Cronaca

Inps chiede 8.200 euro a 79enne, il tribunale la assolve

Una donna di 79 anni residente a Rimini ha ottenuto ragione in tribunale nella causa intentata contro l’Inps, che le aveva richiesto la restituzione di 8.200 euro. Il giudice ha stabilito che la pensionata non doveva alcuna somma all’istituto di previdenza sociale, respingendo integralmente le pretese avanzate.

La vicenda ha avuto origine da una richiesta di rimborso inviata dall’Inps alla donna, che si è vista contestare un presunto indebito percepimento di prestazioni previdenziali per un importo complessivo di 8.200 euro. Di fronte alla richiesta, la 79enne ha deciso di non arrendersi e ha portato la questione davanti a un giudice, sostenendo le proprie ragioni.

L’esito della causa

Il tribunale, dopo aver esaminato il caso, ha accolto la posizione della pensionata riminese, annullando di fatto la richiesta di restituzione formulata dall’istituto. Una decisione che rappresenta un precedente significativo per situazioni analoghe, in cui cittadini anziani si trovano a dover contestare richieste di rimborso da parte degli enti previdenziali.

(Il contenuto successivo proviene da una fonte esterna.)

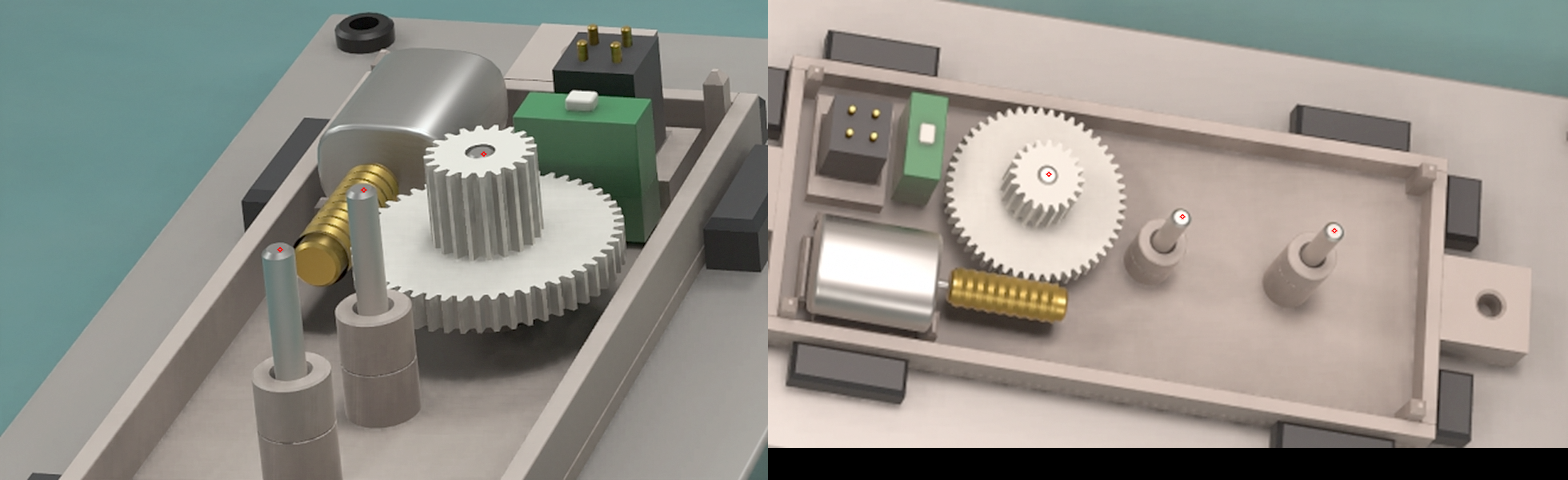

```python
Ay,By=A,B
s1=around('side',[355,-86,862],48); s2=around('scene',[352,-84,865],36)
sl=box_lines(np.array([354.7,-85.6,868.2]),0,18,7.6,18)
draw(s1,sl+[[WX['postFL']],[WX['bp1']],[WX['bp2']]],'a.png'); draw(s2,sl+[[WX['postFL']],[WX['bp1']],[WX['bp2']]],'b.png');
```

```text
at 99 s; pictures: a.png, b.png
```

Le controversie tra pensionati e Inps relative a presunti indebiti non sono infrequenti. Spesso nascono da errori di calcolo, aggiornamenti tardivi delle posizioni contributive o discrepanze nella documentazione presentata dai beneficiari. In molti casi, i cittadini coinvolti, specialmente le persone più anziane, faticano a comprendere le motivazioni delle richieste e si trovano costretti a intraprendere percorsi legali per far valere i propri diritti.

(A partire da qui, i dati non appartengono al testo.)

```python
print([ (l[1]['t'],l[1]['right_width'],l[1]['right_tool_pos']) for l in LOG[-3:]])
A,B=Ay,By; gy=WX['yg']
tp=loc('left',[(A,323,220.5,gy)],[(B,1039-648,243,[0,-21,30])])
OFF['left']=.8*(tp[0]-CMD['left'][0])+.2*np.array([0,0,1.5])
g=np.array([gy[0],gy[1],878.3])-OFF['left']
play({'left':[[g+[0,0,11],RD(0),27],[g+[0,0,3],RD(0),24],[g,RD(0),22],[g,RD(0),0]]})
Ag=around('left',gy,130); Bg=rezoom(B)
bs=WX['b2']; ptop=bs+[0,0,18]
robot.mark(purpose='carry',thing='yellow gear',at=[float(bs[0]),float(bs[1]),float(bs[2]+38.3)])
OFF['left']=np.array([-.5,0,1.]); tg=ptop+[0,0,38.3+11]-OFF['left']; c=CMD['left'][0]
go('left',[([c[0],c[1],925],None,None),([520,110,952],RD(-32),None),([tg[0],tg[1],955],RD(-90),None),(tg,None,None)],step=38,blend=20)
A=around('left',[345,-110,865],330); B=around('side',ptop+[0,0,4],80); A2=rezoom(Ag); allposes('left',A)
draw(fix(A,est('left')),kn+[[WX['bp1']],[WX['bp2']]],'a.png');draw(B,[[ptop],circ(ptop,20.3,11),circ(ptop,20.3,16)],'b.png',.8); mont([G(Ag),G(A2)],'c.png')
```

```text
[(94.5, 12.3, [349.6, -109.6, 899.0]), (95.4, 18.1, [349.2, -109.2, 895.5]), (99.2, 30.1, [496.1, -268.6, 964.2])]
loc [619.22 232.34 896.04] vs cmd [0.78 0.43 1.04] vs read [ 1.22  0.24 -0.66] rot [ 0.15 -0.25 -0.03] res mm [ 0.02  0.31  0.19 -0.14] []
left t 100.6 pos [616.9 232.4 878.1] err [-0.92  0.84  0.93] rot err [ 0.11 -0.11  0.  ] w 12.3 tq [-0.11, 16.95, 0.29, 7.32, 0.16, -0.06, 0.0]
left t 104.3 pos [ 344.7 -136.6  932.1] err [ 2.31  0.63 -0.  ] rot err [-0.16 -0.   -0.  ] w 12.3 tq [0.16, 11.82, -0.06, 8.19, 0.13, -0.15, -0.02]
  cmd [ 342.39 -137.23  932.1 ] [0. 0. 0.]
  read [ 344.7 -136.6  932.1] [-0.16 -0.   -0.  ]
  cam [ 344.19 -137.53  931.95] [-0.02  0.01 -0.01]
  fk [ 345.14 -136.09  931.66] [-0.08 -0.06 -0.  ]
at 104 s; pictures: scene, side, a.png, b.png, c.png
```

La vicenda della pensionata riminese conferma quanto sia importante, per chi riceve richieste di questo tipo dall’Inps, verificare attentamente la fondatezza delle pretese e, se necessario, rivolgersi a un legale per tutelare i propri interessi. Il ricorso alla giustizia si è rivelato, in questo caso, l’unica strada efficace per ottenere l’annullamento di una richiesta che il tribunale ha giudicato infondata.

Non sono stati resi noti ulteriori dettagli sulle motivazioni specifiche che hanno portato l’Inps a richiedere la restituzione della somma, né sui tempi complessivi della vertenza legale.